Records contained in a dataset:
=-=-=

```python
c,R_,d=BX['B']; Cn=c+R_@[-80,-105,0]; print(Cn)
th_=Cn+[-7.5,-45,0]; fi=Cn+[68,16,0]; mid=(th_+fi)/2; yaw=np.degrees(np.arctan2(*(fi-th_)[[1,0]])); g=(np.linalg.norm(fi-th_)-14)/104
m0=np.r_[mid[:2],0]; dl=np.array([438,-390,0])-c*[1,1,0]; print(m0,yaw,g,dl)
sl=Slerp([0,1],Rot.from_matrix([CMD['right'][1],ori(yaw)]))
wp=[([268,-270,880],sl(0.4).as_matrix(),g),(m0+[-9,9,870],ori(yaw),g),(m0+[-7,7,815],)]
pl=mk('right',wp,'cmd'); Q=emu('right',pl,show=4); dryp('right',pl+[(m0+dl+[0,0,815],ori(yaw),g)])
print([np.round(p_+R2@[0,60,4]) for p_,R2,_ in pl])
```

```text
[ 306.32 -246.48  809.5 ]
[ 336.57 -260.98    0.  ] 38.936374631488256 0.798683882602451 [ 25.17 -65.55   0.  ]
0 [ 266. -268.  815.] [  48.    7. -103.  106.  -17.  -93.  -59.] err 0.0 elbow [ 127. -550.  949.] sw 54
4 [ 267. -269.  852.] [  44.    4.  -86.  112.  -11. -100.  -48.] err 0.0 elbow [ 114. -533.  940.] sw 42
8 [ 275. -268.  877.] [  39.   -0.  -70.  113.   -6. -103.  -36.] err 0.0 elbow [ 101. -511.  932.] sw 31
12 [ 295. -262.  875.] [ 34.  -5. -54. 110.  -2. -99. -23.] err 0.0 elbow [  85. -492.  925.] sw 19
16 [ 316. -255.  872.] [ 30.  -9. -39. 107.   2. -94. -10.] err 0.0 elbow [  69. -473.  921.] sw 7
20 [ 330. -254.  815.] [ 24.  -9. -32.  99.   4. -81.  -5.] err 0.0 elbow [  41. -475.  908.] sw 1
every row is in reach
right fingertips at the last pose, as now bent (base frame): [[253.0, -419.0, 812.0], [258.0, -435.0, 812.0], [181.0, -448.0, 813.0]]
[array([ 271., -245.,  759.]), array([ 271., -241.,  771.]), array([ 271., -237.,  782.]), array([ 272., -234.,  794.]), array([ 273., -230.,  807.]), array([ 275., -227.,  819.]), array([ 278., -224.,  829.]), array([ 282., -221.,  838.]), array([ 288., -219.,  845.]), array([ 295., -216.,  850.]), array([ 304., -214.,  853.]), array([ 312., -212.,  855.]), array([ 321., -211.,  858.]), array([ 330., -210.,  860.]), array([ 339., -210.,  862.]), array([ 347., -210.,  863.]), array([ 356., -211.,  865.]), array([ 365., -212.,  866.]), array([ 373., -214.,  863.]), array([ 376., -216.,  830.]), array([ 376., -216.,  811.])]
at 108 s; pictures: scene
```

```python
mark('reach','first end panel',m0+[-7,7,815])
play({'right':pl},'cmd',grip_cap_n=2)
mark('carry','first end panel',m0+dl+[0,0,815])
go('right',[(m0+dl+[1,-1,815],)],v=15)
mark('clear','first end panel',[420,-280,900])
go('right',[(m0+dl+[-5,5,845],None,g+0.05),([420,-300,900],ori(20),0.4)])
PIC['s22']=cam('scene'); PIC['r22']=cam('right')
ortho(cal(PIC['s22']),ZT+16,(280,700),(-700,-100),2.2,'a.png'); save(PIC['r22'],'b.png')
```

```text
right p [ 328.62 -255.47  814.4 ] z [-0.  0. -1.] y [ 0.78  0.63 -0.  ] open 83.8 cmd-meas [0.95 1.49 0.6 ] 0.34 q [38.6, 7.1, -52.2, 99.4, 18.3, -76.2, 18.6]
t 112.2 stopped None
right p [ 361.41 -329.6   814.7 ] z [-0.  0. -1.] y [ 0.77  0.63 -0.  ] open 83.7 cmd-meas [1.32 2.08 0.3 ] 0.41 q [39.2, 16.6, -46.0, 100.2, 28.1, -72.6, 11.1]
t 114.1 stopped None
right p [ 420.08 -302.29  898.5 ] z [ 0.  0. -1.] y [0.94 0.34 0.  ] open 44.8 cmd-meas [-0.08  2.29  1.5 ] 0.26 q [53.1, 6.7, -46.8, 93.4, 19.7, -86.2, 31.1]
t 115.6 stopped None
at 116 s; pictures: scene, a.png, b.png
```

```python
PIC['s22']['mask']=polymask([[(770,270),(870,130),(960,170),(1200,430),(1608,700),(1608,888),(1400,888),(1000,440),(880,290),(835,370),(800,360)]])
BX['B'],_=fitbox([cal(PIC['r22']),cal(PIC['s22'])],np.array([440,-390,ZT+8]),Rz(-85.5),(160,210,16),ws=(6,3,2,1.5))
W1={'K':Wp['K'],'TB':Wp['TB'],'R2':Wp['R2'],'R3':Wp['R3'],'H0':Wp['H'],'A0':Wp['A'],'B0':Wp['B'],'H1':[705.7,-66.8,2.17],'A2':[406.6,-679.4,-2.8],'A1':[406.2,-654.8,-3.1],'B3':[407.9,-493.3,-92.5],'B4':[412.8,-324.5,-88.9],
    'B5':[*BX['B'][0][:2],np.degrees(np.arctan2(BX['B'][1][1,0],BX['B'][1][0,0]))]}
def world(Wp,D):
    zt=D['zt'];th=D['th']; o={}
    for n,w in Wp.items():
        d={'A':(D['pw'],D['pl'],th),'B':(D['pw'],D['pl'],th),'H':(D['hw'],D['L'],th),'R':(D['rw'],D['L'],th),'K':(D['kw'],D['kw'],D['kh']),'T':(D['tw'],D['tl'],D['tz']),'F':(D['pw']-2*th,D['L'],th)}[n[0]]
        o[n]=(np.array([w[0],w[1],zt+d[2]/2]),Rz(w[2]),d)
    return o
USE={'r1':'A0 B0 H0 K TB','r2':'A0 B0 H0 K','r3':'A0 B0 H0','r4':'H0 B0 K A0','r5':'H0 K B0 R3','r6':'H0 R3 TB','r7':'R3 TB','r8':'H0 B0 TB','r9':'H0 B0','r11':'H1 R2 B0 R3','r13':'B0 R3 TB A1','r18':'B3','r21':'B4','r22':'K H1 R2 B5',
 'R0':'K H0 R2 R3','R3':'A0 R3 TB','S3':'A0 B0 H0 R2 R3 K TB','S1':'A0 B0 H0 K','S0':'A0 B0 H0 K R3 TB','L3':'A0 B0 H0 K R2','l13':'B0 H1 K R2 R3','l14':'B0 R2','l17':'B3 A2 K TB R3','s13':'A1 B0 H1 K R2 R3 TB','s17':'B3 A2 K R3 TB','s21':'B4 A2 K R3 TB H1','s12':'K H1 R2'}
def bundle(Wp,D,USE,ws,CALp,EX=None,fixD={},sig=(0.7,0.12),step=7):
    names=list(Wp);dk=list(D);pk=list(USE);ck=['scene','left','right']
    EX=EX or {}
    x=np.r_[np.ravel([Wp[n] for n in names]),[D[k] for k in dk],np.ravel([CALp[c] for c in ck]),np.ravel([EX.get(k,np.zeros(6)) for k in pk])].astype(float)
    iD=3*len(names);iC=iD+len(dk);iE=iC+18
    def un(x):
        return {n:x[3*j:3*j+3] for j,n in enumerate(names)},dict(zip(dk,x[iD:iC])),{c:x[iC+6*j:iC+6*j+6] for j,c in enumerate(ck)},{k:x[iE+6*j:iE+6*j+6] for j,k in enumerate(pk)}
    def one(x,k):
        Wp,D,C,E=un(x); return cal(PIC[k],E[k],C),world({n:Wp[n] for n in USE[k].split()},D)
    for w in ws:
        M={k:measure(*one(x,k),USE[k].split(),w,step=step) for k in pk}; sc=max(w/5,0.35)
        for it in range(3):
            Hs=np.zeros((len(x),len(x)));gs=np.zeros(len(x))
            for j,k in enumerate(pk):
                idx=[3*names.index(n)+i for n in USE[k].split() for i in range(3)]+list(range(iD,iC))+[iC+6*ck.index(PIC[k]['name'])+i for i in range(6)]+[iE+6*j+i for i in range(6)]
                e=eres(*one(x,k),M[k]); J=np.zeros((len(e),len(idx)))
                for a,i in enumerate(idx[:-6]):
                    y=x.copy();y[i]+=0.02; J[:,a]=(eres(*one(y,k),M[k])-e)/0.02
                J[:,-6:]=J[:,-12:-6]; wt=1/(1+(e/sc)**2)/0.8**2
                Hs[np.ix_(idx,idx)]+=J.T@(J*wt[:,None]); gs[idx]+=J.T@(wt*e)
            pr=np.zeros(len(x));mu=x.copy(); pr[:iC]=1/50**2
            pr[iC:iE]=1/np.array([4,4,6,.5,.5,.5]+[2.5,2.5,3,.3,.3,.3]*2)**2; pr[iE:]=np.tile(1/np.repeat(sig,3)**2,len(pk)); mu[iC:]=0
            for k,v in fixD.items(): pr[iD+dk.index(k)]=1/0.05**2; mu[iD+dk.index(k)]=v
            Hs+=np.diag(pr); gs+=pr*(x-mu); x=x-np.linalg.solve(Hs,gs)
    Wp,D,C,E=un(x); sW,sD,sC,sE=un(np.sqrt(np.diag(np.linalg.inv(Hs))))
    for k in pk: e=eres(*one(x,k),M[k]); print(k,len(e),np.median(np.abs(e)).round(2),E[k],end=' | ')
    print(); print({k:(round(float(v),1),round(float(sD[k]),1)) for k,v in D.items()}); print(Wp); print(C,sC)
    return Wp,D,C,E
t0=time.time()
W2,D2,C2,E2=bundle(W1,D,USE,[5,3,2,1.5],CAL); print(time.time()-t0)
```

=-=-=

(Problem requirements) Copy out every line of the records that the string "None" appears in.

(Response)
go('right',[(m0+dl+[-5,5,845],None,g+0.05),([420,-300,900],ori(20),0.4)])
t 112.2 stopped None
t 114.1 stopped None
t 115.6 stopped None
def bundle(Wp,D,USE,ws,CALp,EX=None,fixD={},sig=(0.7,0.12),step=7):
                Hs[np.ix_(idx,idx)]+=J.T@(J*wt[:,None]); gs[idx]+=J.T@(wt*e)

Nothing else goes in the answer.